そして、自分でマダニを除去した場合は、その虫体を捨てずに保管しておくことをおすすめします。もしも後日、発熱や体調不良が現れた場合、医療機関での診断の助けになります。
マダニから犬と人を守るための予防法
人の場合
- 森林や草地へ行くときは、長袖・長ズボン・帽子を着用。できれば長靴。虫がつきにくいナイロンのような素材の服がよい。
- 肌と服に虫よけスプレーを使う。(マダニに効果のあるものを選ぶ)
- 帰宅前に、服を払う。コロコロ(粘着クリーナーのようなもの)を使用する。
- 帰宅後はすぐに入浴・洗濯し、体をよく確認する

犬の場合
- 定期的にマダニ予防薬を使用(滴下式・飲み薬タイプなど)
- ペット用の虫よけスプレーを使用する。
- 散歩後は体をチェックし、異常がないか確認。
- 草むらへの立ち入りをなるべく避ける。
市販のマダニ予防薬の注意点:ノミとダニ、それぞれの効果の持続期間に差があることも
犬用のマダニ対策としては、動物病院で処方される薬のほかにも、市販の滴下タイプの予防薬や内服薬があります。最近では、ノミとマダニの両方を同時に予防できるお薬も多く販売されています。ここで気をつけたいポイントがあります。

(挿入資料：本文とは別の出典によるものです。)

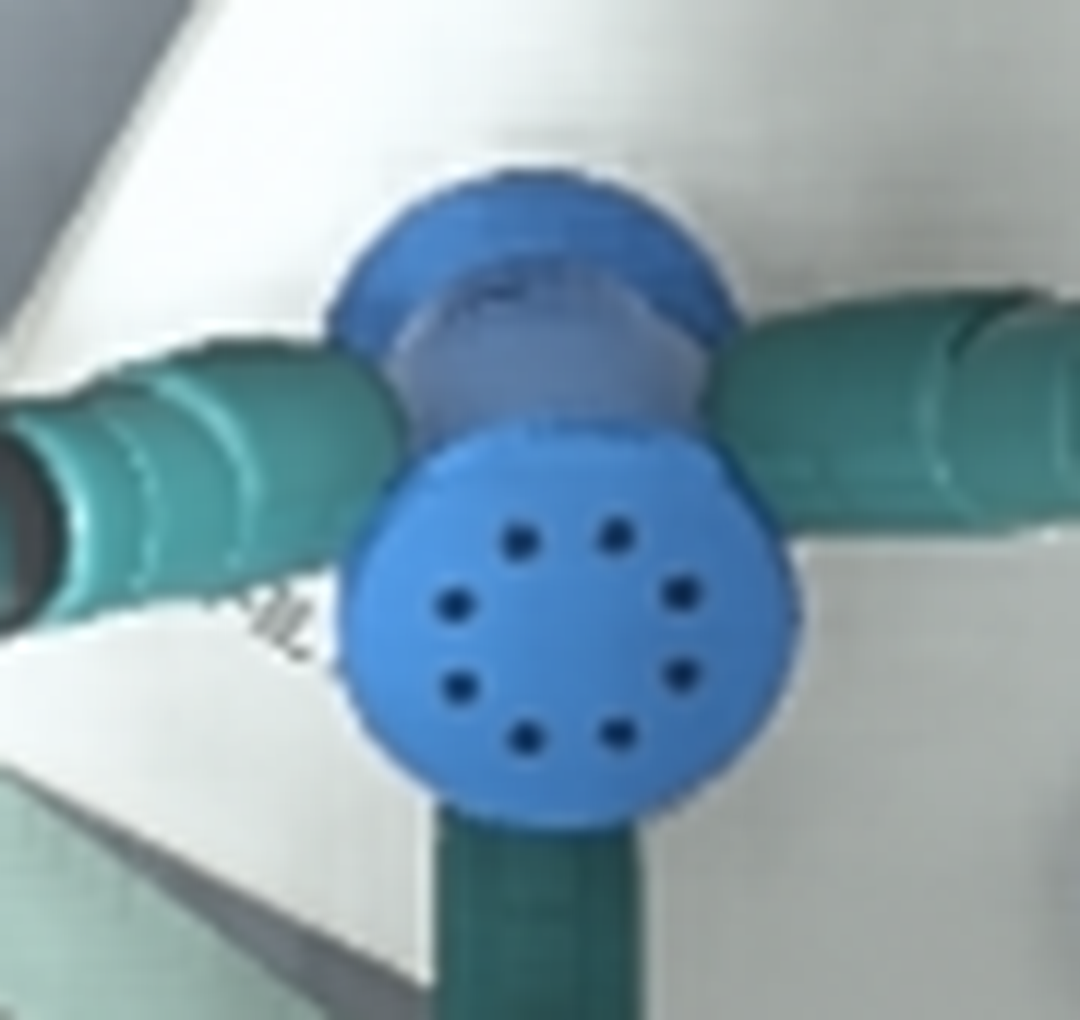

それは、ノミとマダニに対する効果の持続期間が必ずしも同じではないという点です。
たとえば、ノミには2か月間効果があるけれど、マダニには1か月ほどしか持続しないタイプの製品もあります。使用する薬によって差があるため、「まだ効果があると思っていたのに、マダニに嚙まれてしまった」ということにもなりかねません。

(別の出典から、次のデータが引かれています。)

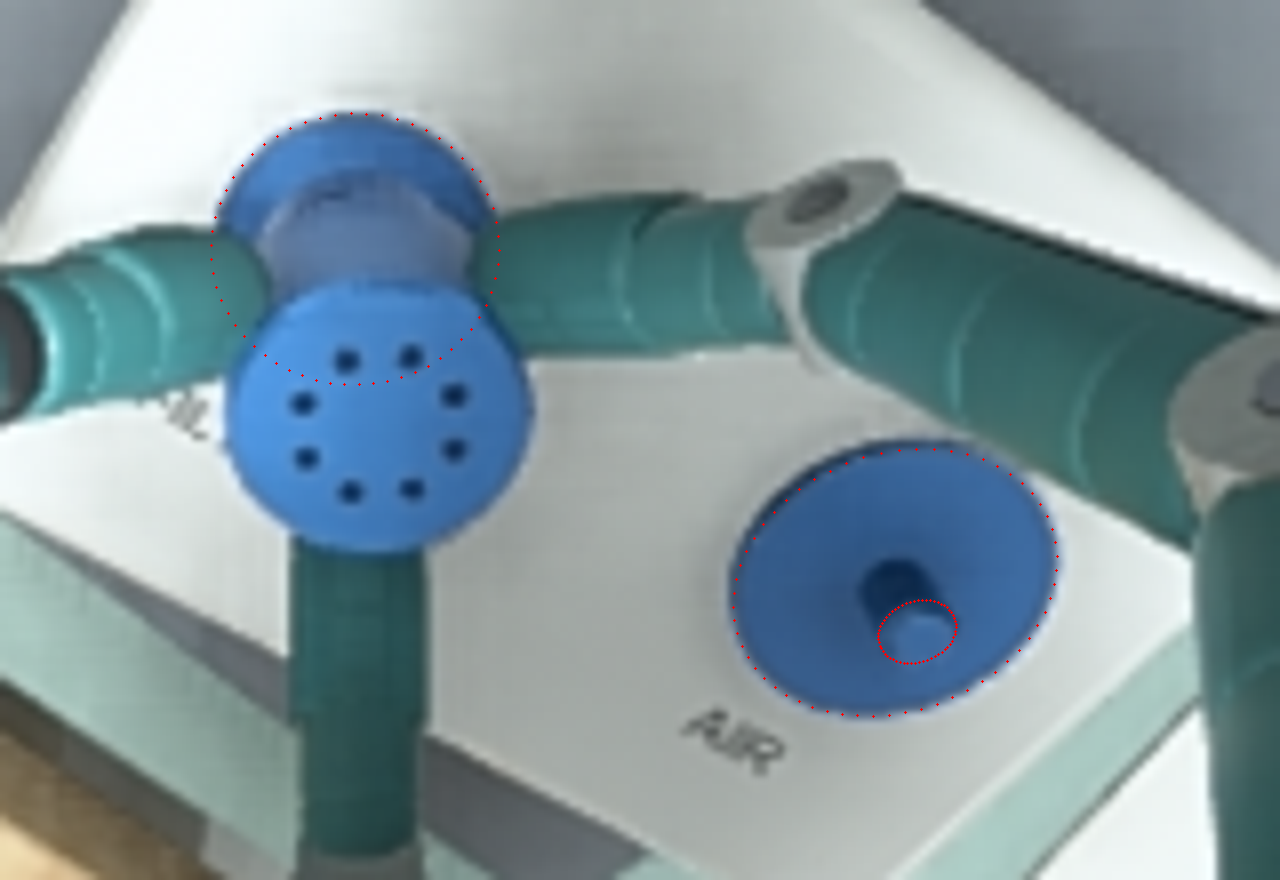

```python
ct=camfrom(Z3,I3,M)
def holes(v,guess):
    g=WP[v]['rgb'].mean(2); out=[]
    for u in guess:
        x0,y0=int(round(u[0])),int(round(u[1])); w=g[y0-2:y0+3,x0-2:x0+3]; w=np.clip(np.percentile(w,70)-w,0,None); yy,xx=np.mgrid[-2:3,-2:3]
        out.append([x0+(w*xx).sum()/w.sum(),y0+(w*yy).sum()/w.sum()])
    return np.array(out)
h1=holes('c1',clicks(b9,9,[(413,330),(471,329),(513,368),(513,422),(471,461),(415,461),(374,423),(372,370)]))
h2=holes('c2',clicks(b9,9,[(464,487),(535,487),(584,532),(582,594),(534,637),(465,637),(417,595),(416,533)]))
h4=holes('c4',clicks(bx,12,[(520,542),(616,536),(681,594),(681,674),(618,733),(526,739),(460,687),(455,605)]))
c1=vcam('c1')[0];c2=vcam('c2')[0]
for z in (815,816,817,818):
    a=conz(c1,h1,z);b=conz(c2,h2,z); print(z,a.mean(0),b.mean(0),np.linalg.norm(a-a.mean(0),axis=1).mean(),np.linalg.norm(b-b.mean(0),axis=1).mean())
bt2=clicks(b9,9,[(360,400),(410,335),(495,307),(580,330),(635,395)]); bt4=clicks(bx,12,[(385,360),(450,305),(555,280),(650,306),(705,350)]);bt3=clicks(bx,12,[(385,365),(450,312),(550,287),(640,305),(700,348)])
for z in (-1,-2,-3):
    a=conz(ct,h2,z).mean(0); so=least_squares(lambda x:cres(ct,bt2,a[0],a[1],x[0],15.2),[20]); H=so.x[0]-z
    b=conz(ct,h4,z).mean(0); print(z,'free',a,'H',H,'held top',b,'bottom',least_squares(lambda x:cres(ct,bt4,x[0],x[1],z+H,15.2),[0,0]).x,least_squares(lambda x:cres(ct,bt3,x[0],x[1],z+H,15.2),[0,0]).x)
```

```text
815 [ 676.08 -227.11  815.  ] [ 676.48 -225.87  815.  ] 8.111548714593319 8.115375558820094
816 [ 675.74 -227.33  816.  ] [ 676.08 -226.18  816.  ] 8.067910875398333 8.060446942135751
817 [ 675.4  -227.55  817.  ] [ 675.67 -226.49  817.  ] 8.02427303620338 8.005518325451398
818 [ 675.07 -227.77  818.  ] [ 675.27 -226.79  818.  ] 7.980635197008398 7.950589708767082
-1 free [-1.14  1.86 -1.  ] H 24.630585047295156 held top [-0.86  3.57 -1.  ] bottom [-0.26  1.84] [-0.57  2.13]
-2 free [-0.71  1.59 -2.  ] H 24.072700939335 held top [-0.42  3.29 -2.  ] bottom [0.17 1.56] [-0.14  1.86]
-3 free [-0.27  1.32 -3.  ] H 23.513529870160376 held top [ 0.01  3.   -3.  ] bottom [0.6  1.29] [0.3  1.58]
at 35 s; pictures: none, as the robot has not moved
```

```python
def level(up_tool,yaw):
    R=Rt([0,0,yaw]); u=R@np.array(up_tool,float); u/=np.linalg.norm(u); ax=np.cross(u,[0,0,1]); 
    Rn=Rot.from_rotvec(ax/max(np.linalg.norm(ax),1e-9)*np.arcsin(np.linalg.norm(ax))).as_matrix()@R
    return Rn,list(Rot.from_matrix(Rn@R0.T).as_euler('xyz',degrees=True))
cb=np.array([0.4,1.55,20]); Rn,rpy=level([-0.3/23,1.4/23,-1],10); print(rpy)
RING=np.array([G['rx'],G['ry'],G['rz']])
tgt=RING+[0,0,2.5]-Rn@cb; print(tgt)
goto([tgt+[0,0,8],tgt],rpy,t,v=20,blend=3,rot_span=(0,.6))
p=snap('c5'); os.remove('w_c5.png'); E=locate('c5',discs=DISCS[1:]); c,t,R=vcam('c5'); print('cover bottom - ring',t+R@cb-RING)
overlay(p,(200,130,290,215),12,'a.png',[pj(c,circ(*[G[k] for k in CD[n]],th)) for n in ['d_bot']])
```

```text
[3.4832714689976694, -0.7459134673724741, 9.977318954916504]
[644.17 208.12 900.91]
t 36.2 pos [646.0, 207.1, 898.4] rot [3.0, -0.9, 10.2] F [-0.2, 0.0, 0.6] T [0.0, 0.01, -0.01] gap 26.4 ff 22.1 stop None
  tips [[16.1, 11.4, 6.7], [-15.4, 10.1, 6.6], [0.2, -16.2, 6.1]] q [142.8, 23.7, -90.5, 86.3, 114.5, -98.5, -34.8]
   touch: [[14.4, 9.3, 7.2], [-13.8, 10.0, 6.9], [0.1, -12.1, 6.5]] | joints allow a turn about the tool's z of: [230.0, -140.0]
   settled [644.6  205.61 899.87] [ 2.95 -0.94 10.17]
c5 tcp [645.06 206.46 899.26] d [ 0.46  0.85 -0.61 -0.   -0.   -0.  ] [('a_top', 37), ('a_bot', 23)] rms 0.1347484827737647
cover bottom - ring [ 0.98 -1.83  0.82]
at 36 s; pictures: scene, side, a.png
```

パッケージや添付文書に記載されている使用期限や効果の持続期間をよく確認しましょう。また、定期的にカレンダーなどで投薬のスケジュールを管理することも大切です。心配な場合は、かかりつけの獣医師に相談するのがおすすめです。
まとめ:自然を楽しむために、マダニ対策を忘れずに
マダニに嚙まれたらどうしたらいいのか。犬への影響はどれほどあるのか。そうした不安を減らすためにも、日頃からの予防と早めの対応が大切です。
春から秋にかけて、マダニは活発に活動します。自然を楽しむためにも、犬と一緒にお出かけする際は、必ずマダニ対策をしておきましょう。
私たちの大切な家族である犬を守るためにも、今一度、マダニの危険性と向き合ってみてください。